Posted on 11/09/2005 10:18:56 AM PST by BransonRevival

Since taking the lead of the Republican Study Committee at the beginning of the year, Rep. Mike Pence, R-Ind., has charted a more aggressive course for the 106-member group of House conservatives, first confronting party leaders over budget rules and now again on how to pay for hurricane-related spending.

For many of the party’s fiscally conservative supporters, the surge of spending for Katrina relief was the final straw from an administration that was spending at levels they considered unacceptable.

Even excluding spending on defense, homeland security and Katrina relief, discretionary federal spending has risen 33 percent since President Bush took office, according to the conservative Heritage Foundation.

The Cato Institute, a libertarian think tank, reported that spending overall has grown faster under Bush than under Lyndon Johnson, who simultaneously waged the Vietnam War and launched the Great Society welfare programs.

Conservatives are nursing plenty of other grievances right now. Bush’s recent nomination of Harriet Miers to the Supreme Court deeply disappointed social conservatives who expected a choice who would move the court unambiguously to the right. The nomination was withdrawn.

Illegal immigration has stirred a storm of criticism among grass-roots conservatives who blame the federal government for what they consider to be an out-of-control border. The botched response to Katrina sapped confidence in the Bush administration’s competence.
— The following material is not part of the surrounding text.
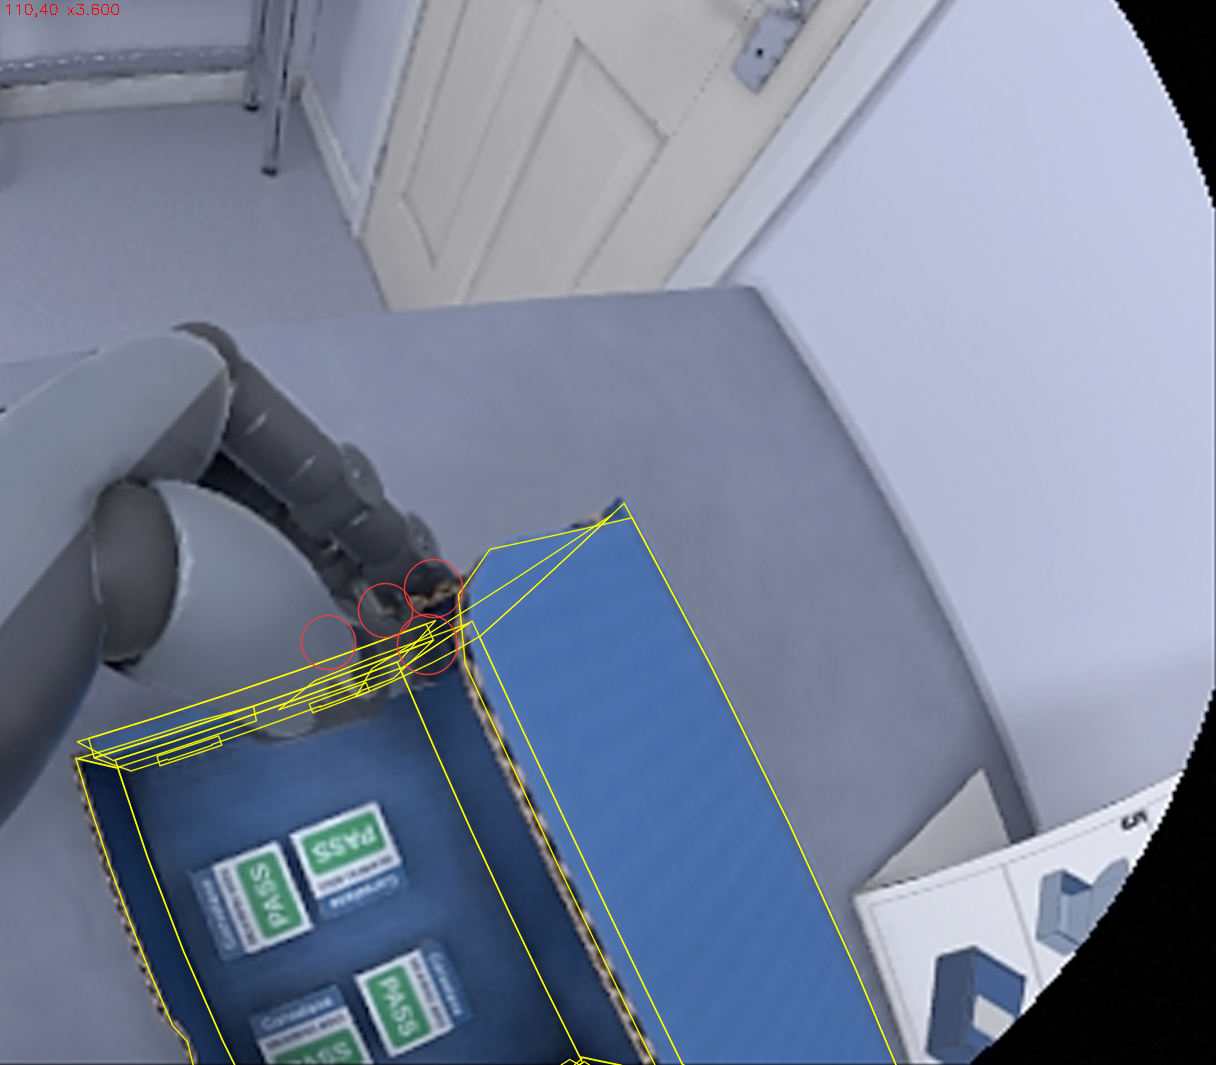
And, just like the rest of the country, conservatives are feeling the financial pinch of rising gasoline prices.

Meanwhile, a vacuum is opening in the Republican leadership. Rep. Tom DeLay, R-Texas, was forced to resign his leadership post after his indictment. Sen. Bill Frist, R-Tenn., is under investigation for possible insider stock trading. White House political adviser Karl Rove is under investigation for perhaps leaking a CIA agent’s identity. And former Cheney adviser I. Lewis “Scooter” Libby has been indicted in the CIA leak probe.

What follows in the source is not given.